In November just after Thanksgiving I went into surgery to have a meniscus reattachment. I have all the pictures, but when I look at them, it looks like a someone landing on the moon. LOL . They drilled through my knee and reattached it from behind. Looking ahead, I had 8 weeks of sitting on my butt, allowing it to reattach before I could put any weight on it. 8 weeks of non-weight bearing recovery and physical therapy after that. Wow, this wasn’t going to be easy.

It went down just about as I expected. It was a tough recovery process. I went from flat on my butt in a totally extended leg brace – to two crutches – to 1 crutch – to back on my feet, with a noticeable limp. The PT folks were terrific. The surgeons get all the glory in these situations, but it’s really the physical therapists who get you up back on your feet again. I was really grateful. It gave me a new appreciation for two things:

1) Your knees are really important. I had a new appreciation for my mobility. I saw myself so u.n.a.b.l.e. to do anything by myself. I mean, Peter had to put a plastic chair in our shower, and help me hobble in there on my crutches, remove my brace and unwrap my wound, sit down. And only THEN could I wash my hair. Oh, you will have a NEW appreciation for how g.o.o.d. it is to wash your hair, when you can’t shower for 12 days after surgery. Then he had to help me get out and reverse it all — back into the brace. Whew….It was a journey.

2) The second, and most important thing that made an impact on me was how much harder everything was because of my weight. In those 8 weeks immediately after surgery, I felt 2X heavier than I really was. Everything was hard. Getting up and down the stairs in our home. Getting into and out of the car. Hobbling to and from the driveway. Now, warranted, I was in a fully immobilizing knee brace, and not allowed to even rest weight on my left leg, but still…..dragging myself around was hard. (It was more of a hop…really.)

I decided during those 8 weeks – I was going to change. I felt 70 when I was 53. What was I going to feel like AT 70? Was I going to make it TO 70? I’m not being dramatic. How often do you see Fat Old People? Think about it.

The scarier part came next. Once the crutches were gone and I hit the 6 month mark around May 2019, I was supposed to be better. “Back to normal”. But I wasn’t. My left knee was stiff. I had scar tissue that wouldn’t let me extend it all the way. When I went up and down the stairs, I could feel my knee catching on something inside, and it hurt. It wouldn’t glide. It wouldn’t Be A Knee. Then the terrible thoughts start…..“Maybe…I wasn’t going to be normal…ever again.” G.U.L.P. That just made me eat.

My surgeon told me, “take it easy. I don’t want you using it too much. No walking. Bike ride, swim only.” So for two more months, I rode my bike on a stand setup in the basement. It helped.
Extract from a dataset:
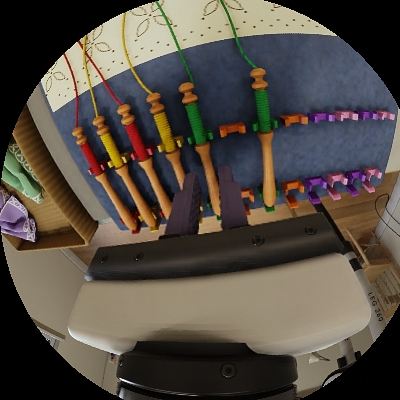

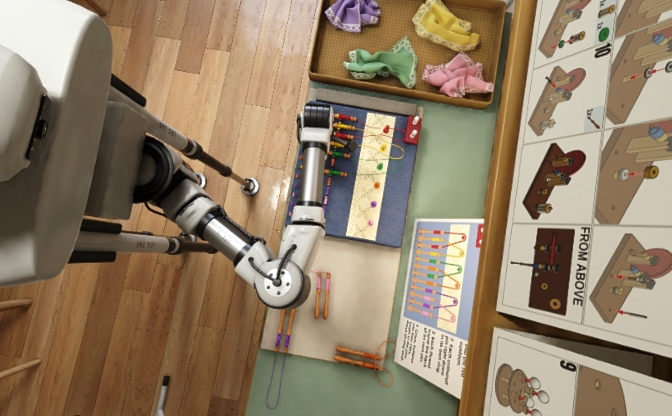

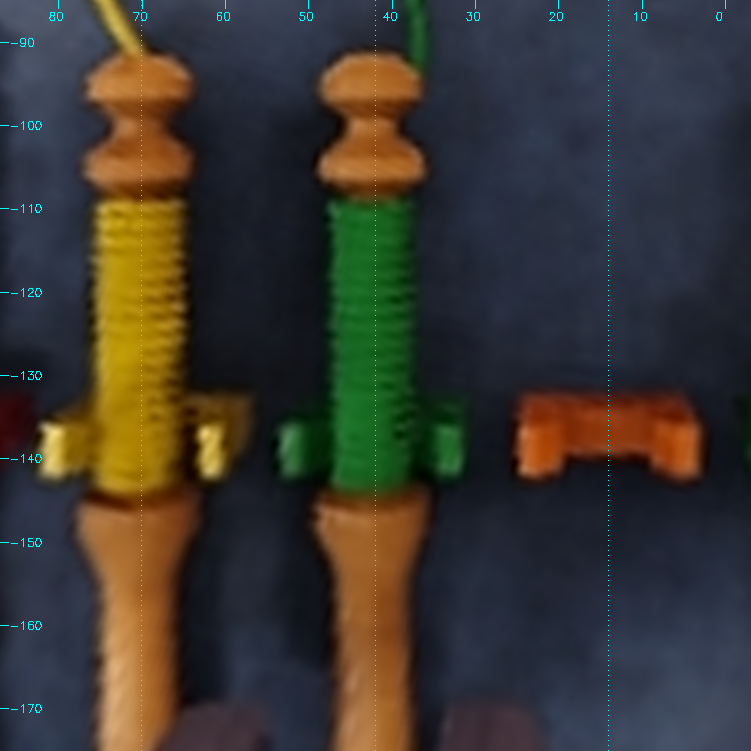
But it wasn’t getting me the progress I wanted. So, I was becoming desperate, impatient, defiant. My anxiety, my nervous energy lead me to eat. I wasn’t eating well, I wasn’t tracking. I stopped going to Weight Watchers. I quit. I quit myself. I went back to drowning my emotions in sugar. I was moving further and further away from the goal of being more active, and losing weight to live a longer happy life. I began looking at gastric bypass websites. I joined a gastric bypass group on Facebook. Oh I recommend doing what I did. When you read what people go through who take that route…TRUST and BELIEVE, it was a scared straight situation! No. I wasn’t going that route.
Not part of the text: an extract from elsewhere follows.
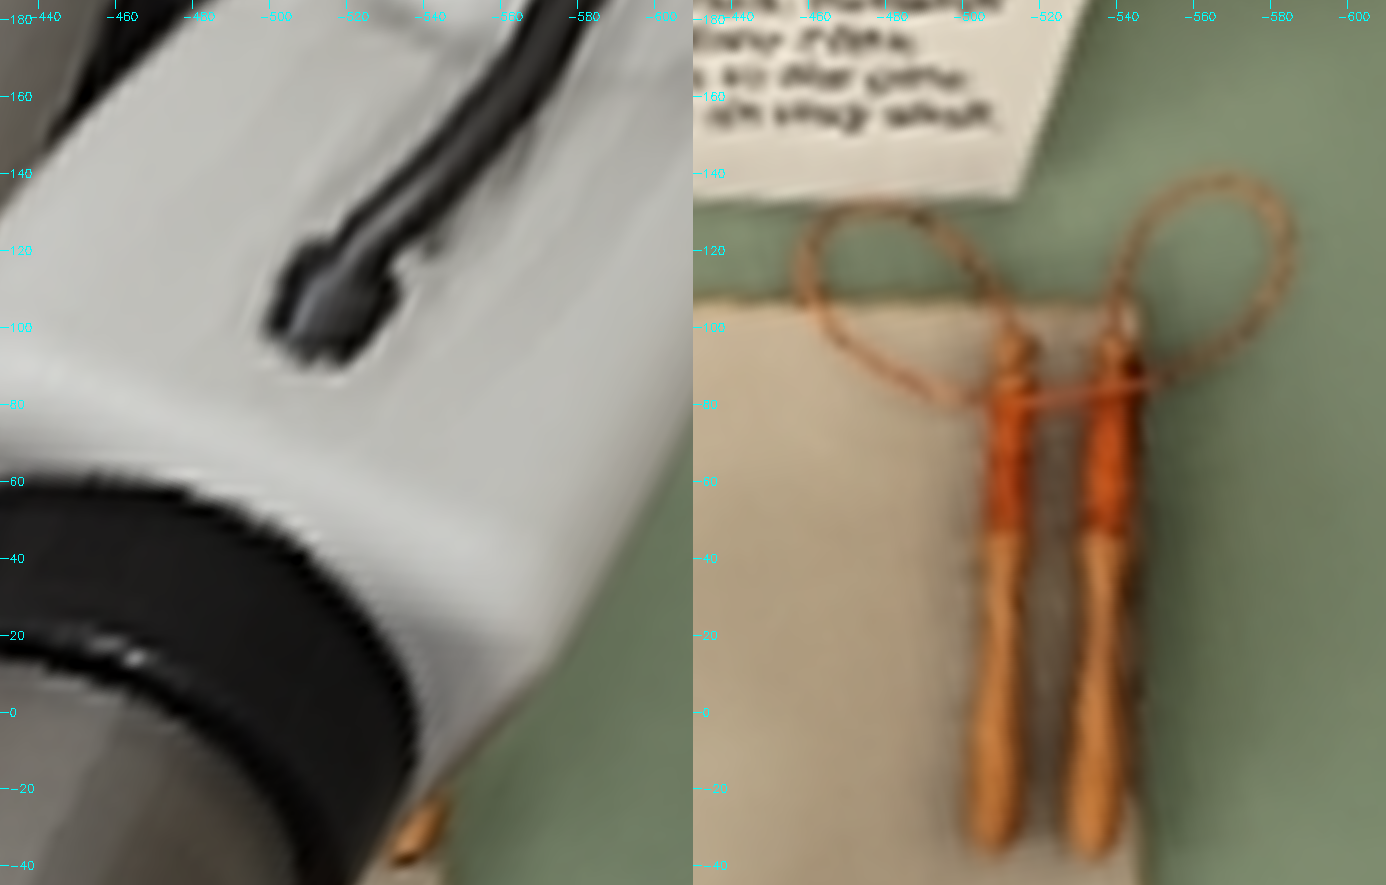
So what to do…what to do. In the end, I decided to stop listening to my doctor. NOT my advice to all of you. But it worked for me. “Defiance”, remember? I remembered what my physical therapists used to say. They were, of course, following the surgeon’s instructions, but they were very overt that recovery would come from movement; not from being sedentary. So – with all the things I didn’t know, there was one thing I DID know. I had to Move. But how to do it? What to do when the only kind of movement I was ever good at was r.u.n.n.i.n.g.….and that was the one kind of movement I could NOT do??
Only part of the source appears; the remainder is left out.